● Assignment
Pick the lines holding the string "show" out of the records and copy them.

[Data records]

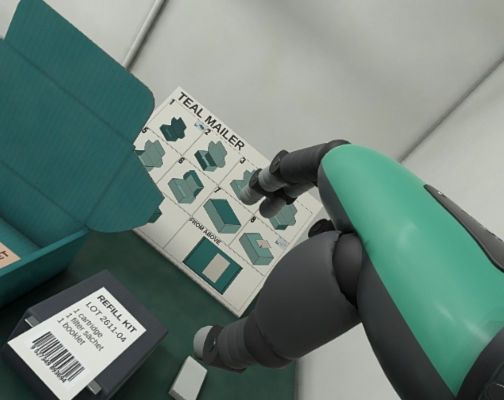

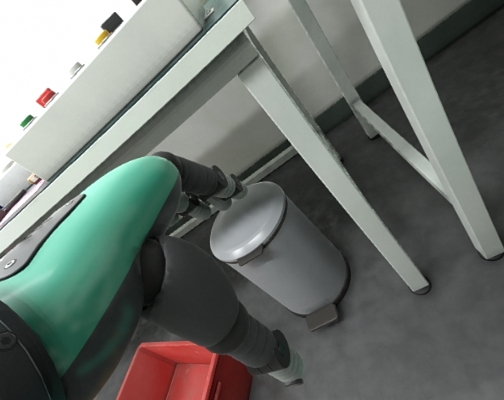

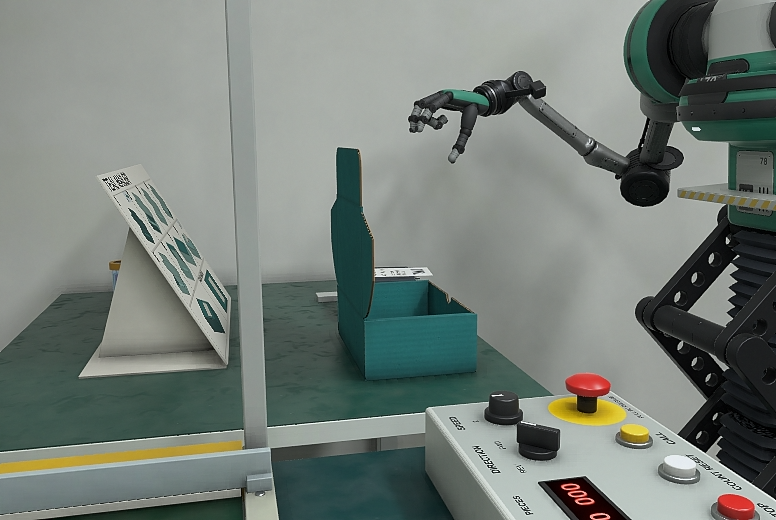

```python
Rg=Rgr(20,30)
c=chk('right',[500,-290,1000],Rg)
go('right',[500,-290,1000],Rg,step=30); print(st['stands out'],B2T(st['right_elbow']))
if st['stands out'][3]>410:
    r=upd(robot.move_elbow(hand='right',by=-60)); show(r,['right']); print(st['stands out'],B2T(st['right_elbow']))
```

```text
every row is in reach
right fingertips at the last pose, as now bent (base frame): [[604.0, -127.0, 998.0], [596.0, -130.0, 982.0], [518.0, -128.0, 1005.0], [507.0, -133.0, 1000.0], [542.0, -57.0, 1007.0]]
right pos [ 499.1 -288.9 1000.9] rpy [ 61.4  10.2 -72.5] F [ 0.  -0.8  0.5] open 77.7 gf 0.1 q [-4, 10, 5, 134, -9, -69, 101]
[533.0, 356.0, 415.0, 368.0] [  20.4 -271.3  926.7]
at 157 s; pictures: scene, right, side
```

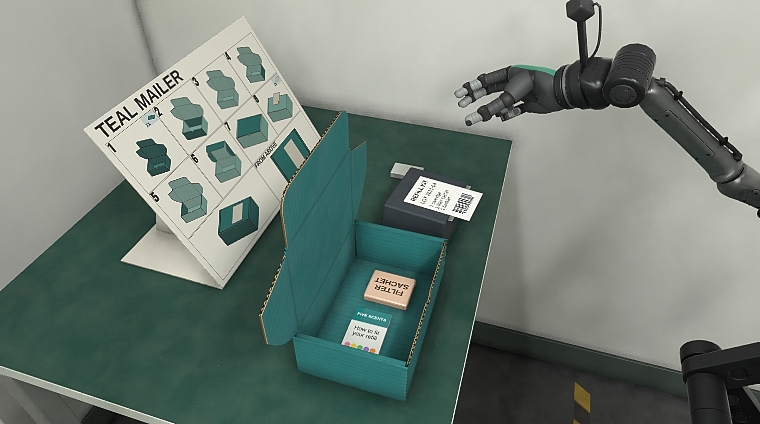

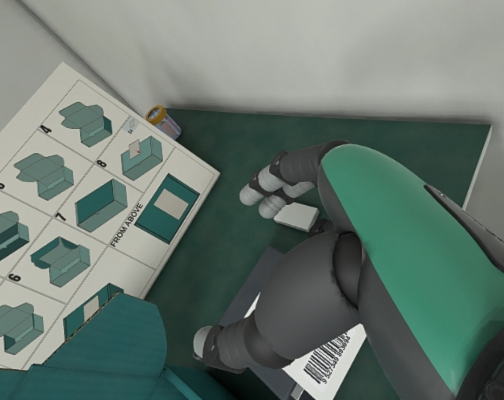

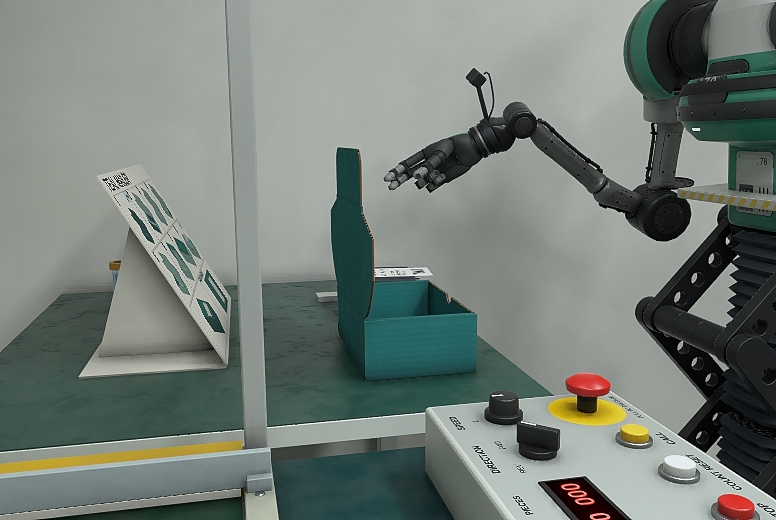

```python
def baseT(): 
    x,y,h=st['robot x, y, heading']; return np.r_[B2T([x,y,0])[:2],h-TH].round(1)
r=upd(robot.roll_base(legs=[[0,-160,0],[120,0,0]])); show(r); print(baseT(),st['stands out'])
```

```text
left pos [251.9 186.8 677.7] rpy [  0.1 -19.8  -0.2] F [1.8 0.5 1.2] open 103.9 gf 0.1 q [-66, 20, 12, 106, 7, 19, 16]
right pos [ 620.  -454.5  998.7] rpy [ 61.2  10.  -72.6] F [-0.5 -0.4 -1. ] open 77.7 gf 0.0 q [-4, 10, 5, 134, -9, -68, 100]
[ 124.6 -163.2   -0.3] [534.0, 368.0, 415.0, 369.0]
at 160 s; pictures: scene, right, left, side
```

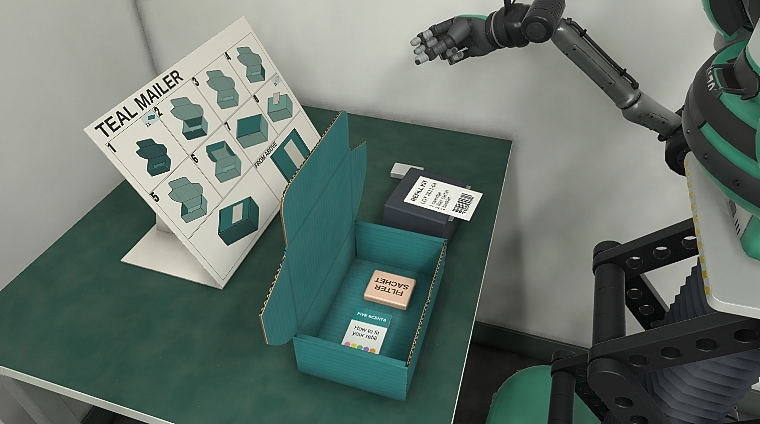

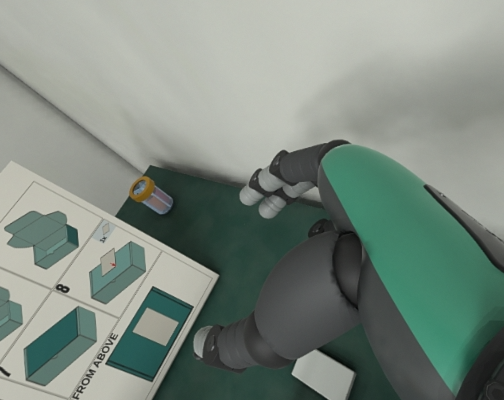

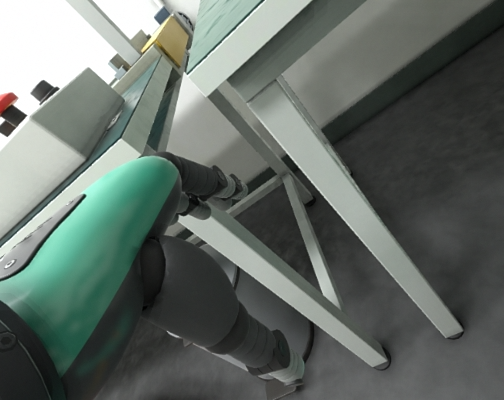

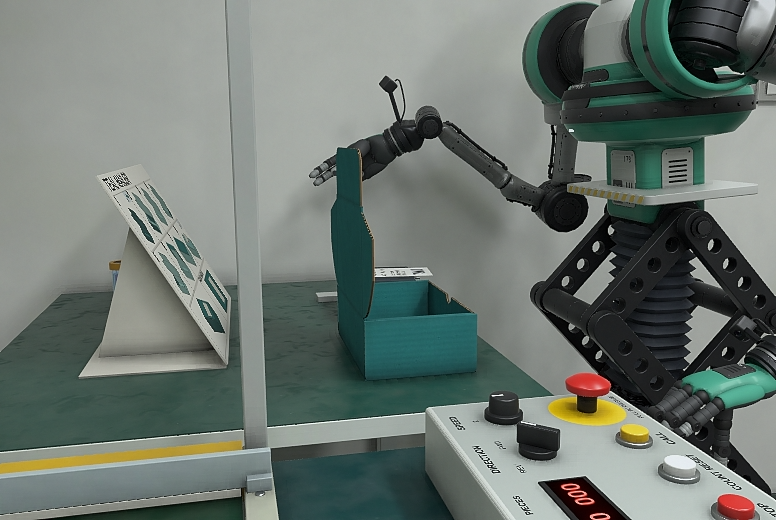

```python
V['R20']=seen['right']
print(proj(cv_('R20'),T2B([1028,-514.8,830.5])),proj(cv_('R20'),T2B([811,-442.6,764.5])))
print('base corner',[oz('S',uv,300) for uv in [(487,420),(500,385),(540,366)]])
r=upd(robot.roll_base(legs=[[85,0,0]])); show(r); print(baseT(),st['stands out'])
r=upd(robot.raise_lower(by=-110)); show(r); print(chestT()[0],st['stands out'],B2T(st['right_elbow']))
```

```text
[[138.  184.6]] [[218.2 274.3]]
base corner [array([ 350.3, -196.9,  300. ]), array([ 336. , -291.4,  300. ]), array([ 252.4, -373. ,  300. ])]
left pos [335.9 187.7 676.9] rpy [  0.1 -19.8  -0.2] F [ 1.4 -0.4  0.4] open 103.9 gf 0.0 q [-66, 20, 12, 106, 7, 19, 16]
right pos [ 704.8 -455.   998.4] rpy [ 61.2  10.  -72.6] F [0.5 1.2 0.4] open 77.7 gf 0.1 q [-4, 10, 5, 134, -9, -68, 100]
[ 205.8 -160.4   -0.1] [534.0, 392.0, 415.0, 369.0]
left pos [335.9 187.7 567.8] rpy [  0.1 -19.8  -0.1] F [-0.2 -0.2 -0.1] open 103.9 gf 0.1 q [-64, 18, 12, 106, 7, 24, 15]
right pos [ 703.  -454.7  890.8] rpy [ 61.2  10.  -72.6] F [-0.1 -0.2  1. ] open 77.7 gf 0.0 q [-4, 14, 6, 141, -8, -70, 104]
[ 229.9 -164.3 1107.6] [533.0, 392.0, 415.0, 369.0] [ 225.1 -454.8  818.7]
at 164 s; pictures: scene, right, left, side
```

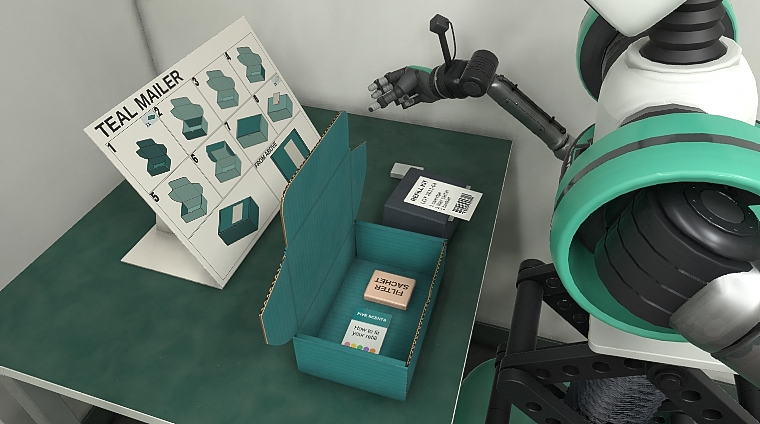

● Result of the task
    r=upd(robot.move_elbow(hand='right',by=-60)); show(r,['right']); print(st['stands out'],B2T(st['right_elbow']))
r=upd(robot.roll_base(legs=[[0,-160,0],[120,0,0]])); show(r); print(baseT(),st['stands out'])
r=upd(robot.roll_base(legs=[[85,0,0]])); show(r); print(baseT(),st['stands out'])
r=upd(robot.raise_lower(by=-110)); show(r); print(chestT()[0],st['stands out'],B2T(st['right_elbow']))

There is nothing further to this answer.